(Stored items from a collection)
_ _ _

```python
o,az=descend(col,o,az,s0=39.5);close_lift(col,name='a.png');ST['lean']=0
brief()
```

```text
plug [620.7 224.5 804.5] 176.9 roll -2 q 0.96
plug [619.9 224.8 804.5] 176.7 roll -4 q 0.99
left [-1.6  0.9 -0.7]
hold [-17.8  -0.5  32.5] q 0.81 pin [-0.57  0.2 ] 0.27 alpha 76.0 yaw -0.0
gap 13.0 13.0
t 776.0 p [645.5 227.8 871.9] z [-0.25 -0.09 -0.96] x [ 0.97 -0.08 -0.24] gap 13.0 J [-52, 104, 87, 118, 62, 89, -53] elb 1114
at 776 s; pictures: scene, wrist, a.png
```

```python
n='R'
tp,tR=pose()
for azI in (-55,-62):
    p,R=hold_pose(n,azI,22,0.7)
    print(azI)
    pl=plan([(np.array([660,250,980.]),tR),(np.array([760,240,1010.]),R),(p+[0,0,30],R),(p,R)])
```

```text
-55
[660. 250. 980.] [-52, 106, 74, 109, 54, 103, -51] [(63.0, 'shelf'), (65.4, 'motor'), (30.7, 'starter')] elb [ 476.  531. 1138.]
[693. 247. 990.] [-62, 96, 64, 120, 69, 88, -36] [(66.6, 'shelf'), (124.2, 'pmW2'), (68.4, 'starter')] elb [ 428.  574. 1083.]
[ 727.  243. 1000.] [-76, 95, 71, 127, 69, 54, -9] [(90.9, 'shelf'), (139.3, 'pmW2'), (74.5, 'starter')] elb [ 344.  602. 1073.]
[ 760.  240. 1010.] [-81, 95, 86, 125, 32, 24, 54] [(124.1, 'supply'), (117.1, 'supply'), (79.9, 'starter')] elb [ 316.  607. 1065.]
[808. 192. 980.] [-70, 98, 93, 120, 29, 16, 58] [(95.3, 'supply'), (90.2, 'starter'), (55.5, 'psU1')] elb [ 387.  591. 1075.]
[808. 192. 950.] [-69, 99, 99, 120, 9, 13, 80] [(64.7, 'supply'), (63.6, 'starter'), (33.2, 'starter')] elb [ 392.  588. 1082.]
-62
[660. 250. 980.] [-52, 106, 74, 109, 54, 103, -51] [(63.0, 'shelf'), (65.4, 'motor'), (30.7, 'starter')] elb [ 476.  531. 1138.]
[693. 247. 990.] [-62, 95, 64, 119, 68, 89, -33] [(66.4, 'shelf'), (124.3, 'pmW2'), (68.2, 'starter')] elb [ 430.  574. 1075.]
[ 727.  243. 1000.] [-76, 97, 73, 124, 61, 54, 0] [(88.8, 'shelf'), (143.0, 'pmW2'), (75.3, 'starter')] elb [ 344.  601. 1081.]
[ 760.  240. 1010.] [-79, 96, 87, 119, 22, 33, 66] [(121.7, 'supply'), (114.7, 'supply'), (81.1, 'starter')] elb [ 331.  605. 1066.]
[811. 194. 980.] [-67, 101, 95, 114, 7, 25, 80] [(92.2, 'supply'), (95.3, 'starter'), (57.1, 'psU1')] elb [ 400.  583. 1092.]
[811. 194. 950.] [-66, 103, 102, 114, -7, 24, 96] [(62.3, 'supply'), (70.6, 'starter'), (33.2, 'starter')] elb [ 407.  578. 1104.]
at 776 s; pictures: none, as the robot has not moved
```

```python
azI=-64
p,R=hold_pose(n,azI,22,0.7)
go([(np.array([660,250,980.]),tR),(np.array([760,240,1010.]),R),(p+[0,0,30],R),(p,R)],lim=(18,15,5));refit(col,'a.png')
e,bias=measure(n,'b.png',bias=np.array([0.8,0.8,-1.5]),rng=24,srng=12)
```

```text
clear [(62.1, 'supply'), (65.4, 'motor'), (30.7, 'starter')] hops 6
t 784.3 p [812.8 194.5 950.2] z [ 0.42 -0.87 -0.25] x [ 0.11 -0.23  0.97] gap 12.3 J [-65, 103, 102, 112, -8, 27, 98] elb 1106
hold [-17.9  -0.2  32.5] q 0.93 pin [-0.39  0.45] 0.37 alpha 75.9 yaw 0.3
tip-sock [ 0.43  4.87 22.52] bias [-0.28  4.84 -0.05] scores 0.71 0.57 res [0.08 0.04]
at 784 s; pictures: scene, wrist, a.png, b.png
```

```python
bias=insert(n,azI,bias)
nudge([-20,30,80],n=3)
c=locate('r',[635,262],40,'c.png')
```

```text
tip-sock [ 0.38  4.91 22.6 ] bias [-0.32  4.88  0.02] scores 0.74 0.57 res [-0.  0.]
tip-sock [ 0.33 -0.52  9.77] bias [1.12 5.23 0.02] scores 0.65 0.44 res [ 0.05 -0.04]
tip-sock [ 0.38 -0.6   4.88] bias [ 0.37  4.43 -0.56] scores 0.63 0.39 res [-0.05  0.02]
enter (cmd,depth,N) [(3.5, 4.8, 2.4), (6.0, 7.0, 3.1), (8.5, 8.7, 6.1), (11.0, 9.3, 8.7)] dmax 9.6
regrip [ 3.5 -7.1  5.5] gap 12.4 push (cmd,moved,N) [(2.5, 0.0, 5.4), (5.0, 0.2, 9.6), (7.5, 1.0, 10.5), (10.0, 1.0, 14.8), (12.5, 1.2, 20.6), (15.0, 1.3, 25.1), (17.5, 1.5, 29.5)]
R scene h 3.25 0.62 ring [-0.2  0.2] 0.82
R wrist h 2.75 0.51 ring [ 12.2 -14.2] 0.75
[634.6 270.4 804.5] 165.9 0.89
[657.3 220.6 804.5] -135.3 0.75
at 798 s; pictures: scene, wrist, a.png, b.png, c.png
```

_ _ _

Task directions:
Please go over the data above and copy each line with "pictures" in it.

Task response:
at 776 s; pictures: scene, wrist, a.png
at 776 s; pictures: none, as the robot has not moved
at 784 s; pictures: scene, wrist, a.png, b.png
at 798 s; pictures: scene, wrist, a.png, b.png, c.png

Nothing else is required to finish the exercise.